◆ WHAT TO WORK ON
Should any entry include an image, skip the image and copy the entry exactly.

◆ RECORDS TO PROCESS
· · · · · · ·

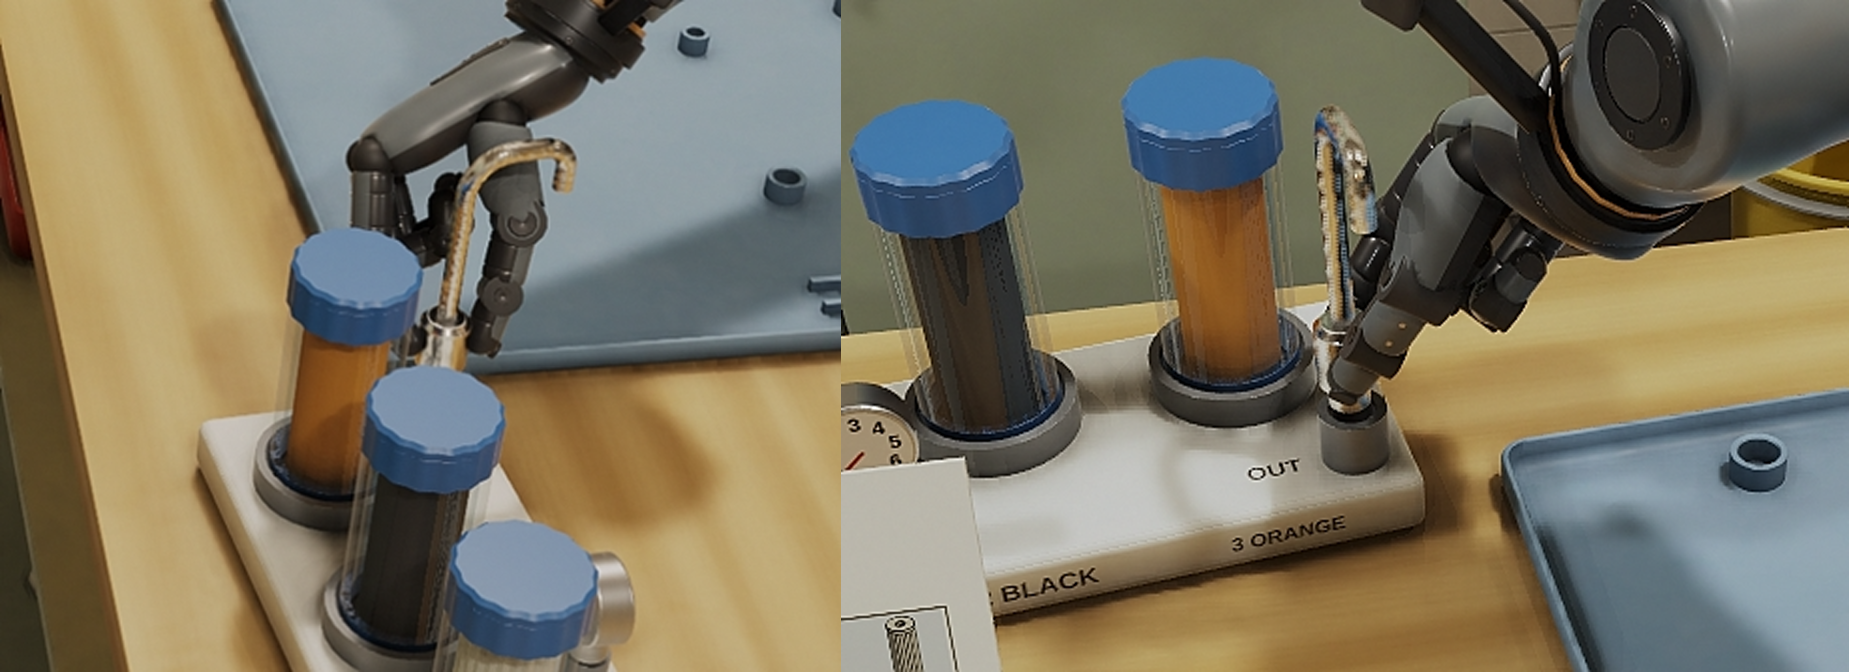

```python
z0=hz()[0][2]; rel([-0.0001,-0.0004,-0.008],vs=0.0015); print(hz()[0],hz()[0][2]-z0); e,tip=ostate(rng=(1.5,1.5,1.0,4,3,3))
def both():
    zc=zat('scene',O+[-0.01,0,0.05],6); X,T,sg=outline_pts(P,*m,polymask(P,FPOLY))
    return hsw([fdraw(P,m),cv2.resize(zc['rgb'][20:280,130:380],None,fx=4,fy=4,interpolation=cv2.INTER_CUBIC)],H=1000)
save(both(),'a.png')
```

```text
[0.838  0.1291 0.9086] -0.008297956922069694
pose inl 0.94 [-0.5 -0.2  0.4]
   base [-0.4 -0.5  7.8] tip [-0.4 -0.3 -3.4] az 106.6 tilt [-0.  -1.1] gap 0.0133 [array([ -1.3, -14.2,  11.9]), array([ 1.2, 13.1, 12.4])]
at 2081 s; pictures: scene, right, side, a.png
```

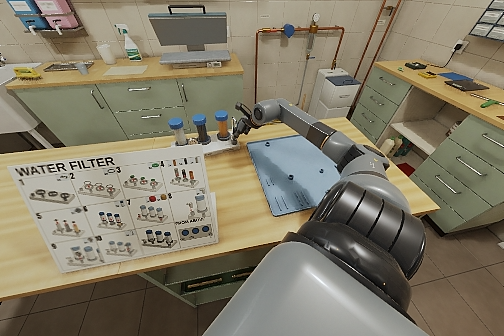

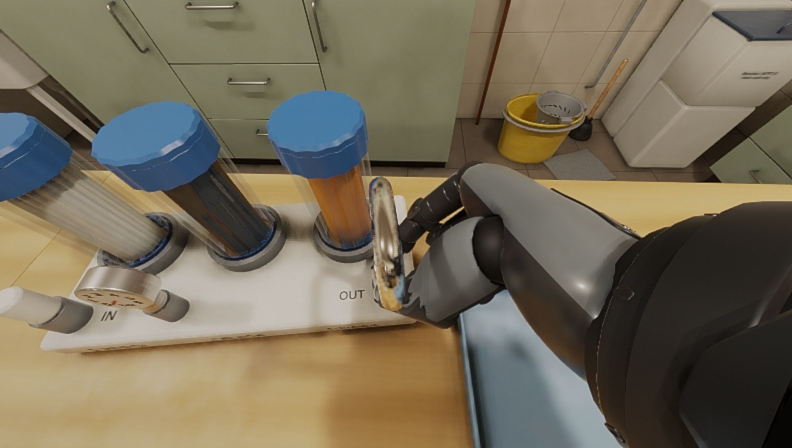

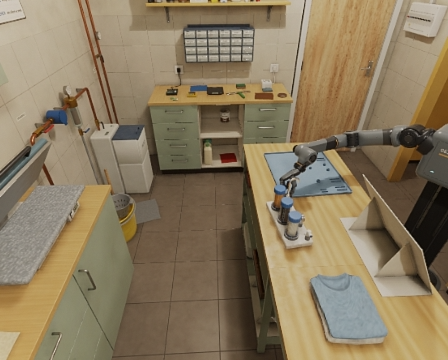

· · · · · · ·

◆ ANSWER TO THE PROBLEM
```python
z0=hz()[0][2]; rel([-0.0001,-0.0004,-0.008],vs=0.0015); print(hz()[0],hz()[0][2]-z0); e,tip=ostate(rng=(1.5,1.5,1.0,4,3,3))
def both():
    zc=zat('scene',O+[-0.01,0,0.05],6); X,T,sg=outline_pts(P,*m,polymask(P,FPOLY))
    return hsw([fdraw(P,m),cv2.resize(zc['rgb'][20:280,130:380],None,fx=4,fy=4,interpolation=cv2.INTER_CUBIC)],H=1000)
save(both(),'a.png')
```

```text
[0.838  0.1291 0.9086] -0.008297956922069694
pose inl 0.94 [-0.5 -0.2  0.4]
   base [-0.4 -0.5  7.8] tip [-0.4 -0.3 -3.4] az 106.6 tilt [-0.  -1.1] gap 0.0133 [array([ -1.3, -14.2,  11.9]), array([ 1.2, 13.1, 12.4])]
at 2081 s; pictures: scene, right, side, a.png
```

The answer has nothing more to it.